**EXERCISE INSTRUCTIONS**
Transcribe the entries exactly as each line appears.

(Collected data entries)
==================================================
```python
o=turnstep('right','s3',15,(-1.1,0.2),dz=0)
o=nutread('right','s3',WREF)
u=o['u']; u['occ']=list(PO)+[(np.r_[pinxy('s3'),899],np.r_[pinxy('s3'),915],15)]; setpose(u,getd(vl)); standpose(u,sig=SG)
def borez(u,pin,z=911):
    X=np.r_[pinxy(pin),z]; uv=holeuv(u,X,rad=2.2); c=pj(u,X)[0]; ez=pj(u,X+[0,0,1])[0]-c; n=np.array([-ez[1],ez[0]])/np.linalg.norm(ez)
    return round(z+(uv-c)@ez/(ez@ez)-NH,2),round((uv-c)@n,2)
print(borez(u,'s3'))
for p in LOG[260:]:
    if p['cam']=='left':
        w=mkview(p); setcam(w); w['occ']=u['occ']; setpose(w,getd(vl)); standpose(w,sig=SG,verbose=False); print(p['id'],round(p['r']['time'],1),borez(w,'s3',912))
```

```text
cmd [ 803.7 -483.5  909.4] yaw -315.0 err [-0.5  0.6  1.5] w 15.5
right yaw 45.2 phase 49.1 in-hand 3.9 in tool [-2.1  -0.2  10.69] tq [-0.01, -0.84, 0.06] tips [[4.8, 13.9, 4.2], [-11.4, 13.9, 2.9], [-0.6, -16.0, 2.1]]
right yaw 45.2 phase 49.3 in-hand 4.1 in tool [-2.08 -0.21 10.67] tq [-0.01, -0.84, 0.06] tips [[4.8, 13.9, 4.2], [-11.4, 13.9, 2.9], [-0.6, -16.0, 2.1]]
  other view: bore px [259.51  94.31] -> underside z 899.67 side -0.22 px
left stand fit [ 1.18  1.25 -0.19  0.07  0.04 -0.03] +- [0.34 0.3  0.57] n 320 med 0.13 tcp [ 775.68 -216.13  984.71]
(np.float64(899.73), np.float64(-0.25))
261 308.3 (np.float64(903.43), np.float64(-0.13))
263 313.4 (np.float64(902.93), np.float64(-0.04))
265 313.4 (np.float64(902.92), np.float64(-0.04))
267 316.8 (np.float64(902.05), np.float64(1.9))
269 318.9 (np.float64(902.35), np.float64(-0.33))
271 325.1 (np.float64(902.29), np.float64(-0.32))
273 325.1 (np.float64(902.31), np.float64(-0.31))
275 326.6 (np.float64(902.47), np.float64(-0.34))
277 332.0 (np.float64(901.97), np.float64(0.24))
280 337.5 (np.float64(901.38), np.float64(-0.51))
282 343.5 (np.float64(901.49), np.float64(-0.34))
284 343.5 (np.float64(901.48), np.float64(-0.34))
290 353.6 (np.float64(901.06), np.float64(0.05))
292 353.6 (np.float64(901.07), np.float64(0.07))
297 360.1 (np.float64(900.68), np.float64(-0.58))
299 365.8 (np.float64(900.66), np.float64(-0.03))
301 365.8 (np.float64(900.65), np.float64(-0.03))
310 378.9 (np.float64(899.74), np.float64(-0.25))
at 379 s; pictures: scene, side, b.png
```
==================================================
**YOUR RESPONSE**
```python
o=turnstep('right','s3',15,(-1.1,0.2),dz=0)
o=nutread('right','s3',WREF)
u=o['u']; u['occ']=list(PO)+[(np.r_[pinxy('s3'),899],np.r_[pinxy('s3'),915],15)]; setpose(u,getd(vl)); standpose(u,sig=SG)
def borez(u,pin,z=911):
    X=np.r_[pinxy(pin),z]; uv=holeuv(u,X,rad=2.2); c=pj(u,X)[0]; ez=pj(u,X+[0,0,1])[0]-c; n=np.array([-ez[1],ez[0]])/np.linalg.norm(ez)
    return round(z+(uv-c)@ez/(ez@ez)-NH,2),round((uv-c)@n,2)
print(borez(u,'s3'))
for p in LOG[260:]:
    if p['cam']=='left':
        w=mkview(p); setcam(w); w['occ']=u['occ']; setpose(w,getd(vl)); standpose(w,sig=SG,verbose=False); print(p['id'],round(p['r']['time'],1),borez(w,'s3',912))
```

```text
cmd [ 803.7 -483.5  909.4] yaw -315.0 err [-0.5  0.6  1.5] w 15.5
right yaw 45.2 phase 49.1 in-hand 3.9 in tool [-2.1  -0.2  10.69] tq [-0.01, -0.84, 0.06] tips [[4.8, 13.9, 4.2], [-11.4, 13.9, 2.9], [-0.6, -16.0, 2.1]]
right yaw 45.2 phase 49.3 in-hand 4.1 in tool [-2.08 -0.21 10.67] tq [-0.01, -0.84, 0.06] tips [[4.8, 13.9, 4.2], [-11.4, 13.9, 2.9], [-0.6, -16.0, 2.1]]
  other view: bore px [259.51  94.31] -> underside z 899.67 side -0.22 px
left stand fit [ 1.18  1.25 -0.19  0.07  0.04 -0.03] +- [0.34 0.3  0.57] n 320 med 0.13 tcp [ 775.68 -216.13  984.71]
(np.float64(899.73), np.float64(-0.25))
261 308.3 (np.float64(903.43), np.float64(-0.13))
263 313.4 (np.float64(902.93), np.float64(-0.04))
265 313.4 (np.float64(902.92), np.float64(-0.04))
267 316.8 (np.float64(902.05), np.float64(1.9))
269 318.9 (np.float64(902.35), np.float64(-0.33))
271 325.1 (np.float64(902.29), np.float64(-0.32))
273 325.1 (np.float64(902.31), np.float64(-0.31))
275 326.6 (np.float64(902.47), np.float64(-0.34))
277 332.0 (np.float64(901.97), np.float64(0.24))
280 337.5 (np.float64(901.38), np.float64(-0.51))
282 343.5 (np.float64(901.49), np.float64(-0.34))
284 343.5 (np.float64(901.48), np.float64(-0.34))
290 353.6 (np.float64(901.06), np.float64(0.05))
292 353.6 (np.float64(901.07), np.float64(0.07))
297 360.1 (np.float64(900.68), np.float64(-0.58))
299 365.8 (np.float64(900.66), np.float64(-0.03))
301 365.8 (np.float64(900.65), np.float64(-0.03))
310 378.9 (np.float64(899.74), np.float64(-0.25))
at 379 s; pictures: scene, side, b.png
```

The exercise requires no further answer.